Вчера, улучив момент, Надя уединилась в уголке холла между дверью в гостиную и высоким арочным окном – позвонила маме на мобильный, сказать, что остается здесь, с отцом. Конечно, Надя соврала отцу, что у них все замечательно. Мама свалилась с язвой. Никогда не жаловалась – и вот. Ходит по квартире скрюченная, соседка ей уколы колет. Мама и отправила Надю в Солнечный. Но говорить отцу о своей болезни запретила. “Побудь с ним. Потом расскажешь, как он там”. Надя и маме немного приврала. Мол, папа весь день о тебе расспрашивал. Интересовался, как у тебя на работе, как настроение. “Интересовался? Правда? А ты что? А он что?” Под конец расхлюпалась в трубку, наговорила всяких нежностей. Попрощавшись с мамой, Надя сунула мобильник в карман джинсов, подняла голову – и уперлась взглядом в золотой прямоугольник иконы, нависшей из противоположного угла. Пронзительный большеглазый лик. Ощущение – будто мама вдруг здесь и все поняла: “Что же ты, доча, разве так было?” – Ну, немножко приврала, – сказала она извиняющимся тоном, крутанув ладонью и сморщив нос; выглянула в гостиную – там никого, прошептала торопливо: – Ты, Боженька, пожалуйста, дай маме терпенья на ее болячку. И на все, на все.
Почему-то трудно было перекреститься…
Дочистив картошку из маленькой сетки, Надя потянулась к большой, которая стояла ближе к Юле. Юля молча поднялась со стула – живот опасным тяжелым грузом поплыл на Надю – подняла сетку, прислонила ее к ведру.
– Да не нужно, Юль, – виновато сказала Надя. – Чего ты, не таскай. Мне и так нормально было, а тебе тянуться.
Юля так же молча села на место, запястьем руки, в которой держала нож, оттянула со лба платок.
Надя сказала:
– Может, ты отдохнешь? А я дочищу.
– Спасибо, мне не трудно. – Первая за все время фраза. Добавила: – Побыстрей бы надо.
Хоть и смотрит, как прежде, отстраненно, но все же больше не отдергивает взгляда.
Голос у Юли негромкий и – Надя наконец подобрала нужное слово – степенный.
Ступает ее голос неспешно, держит стать. Наверняка никогда никого не перебивает, не говорит одновременно с собеседником: хочешь слушай, не хочешь – каждый при своем. В церквах, среди объектов Надиного шпионажа, ей попадались женщины, похожие на Юленьку. Такие же – окутанные невидимым нежным шелком. Другие. Не отсюда. Выходящие сюда только по какой-нибудь необходимости, на часок-другой. Их светлые платочки были макушками облаков, которыми любуйся сколько хочешь, а дотянуться никак.

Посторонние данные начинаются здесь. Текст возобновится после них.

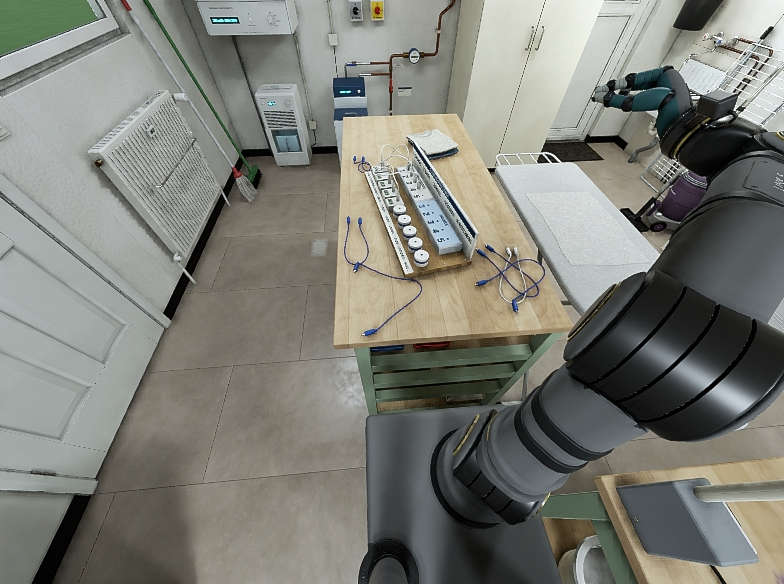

Надя старалась выглядеть с Юлей как можно естественней. Правда, платок с непривычки нервировал: скулы будто спеленали, брови так и лезли вверх – потрогать, что это там такое. Не знала, как его пристроить, чтобы не мешал.
– Сколько месяцев, Юль?
– Семь.
Очень хотелось ей понравиться. Решила: нужно говорить серьезно. И без всяких своих штучек. Ефим – и тот не всегда понимает. Вот только о чем? О беременности все же не надо. Что она знает об этом – да, наверное, и неприлично ей, незамужней девушке, говорить о беременности. Или можно? Нет, не подходит. Но о том, что составляло Юлину жизнь, Надя имела еще более смутные, чем о беременности, представления. И заговорить об этом попросту не решалась. А если расспрашивать, рассуждала Надя – вот так, за чисткой картошки на свежем воздухе, – будет выглядеть как праздное любопытство.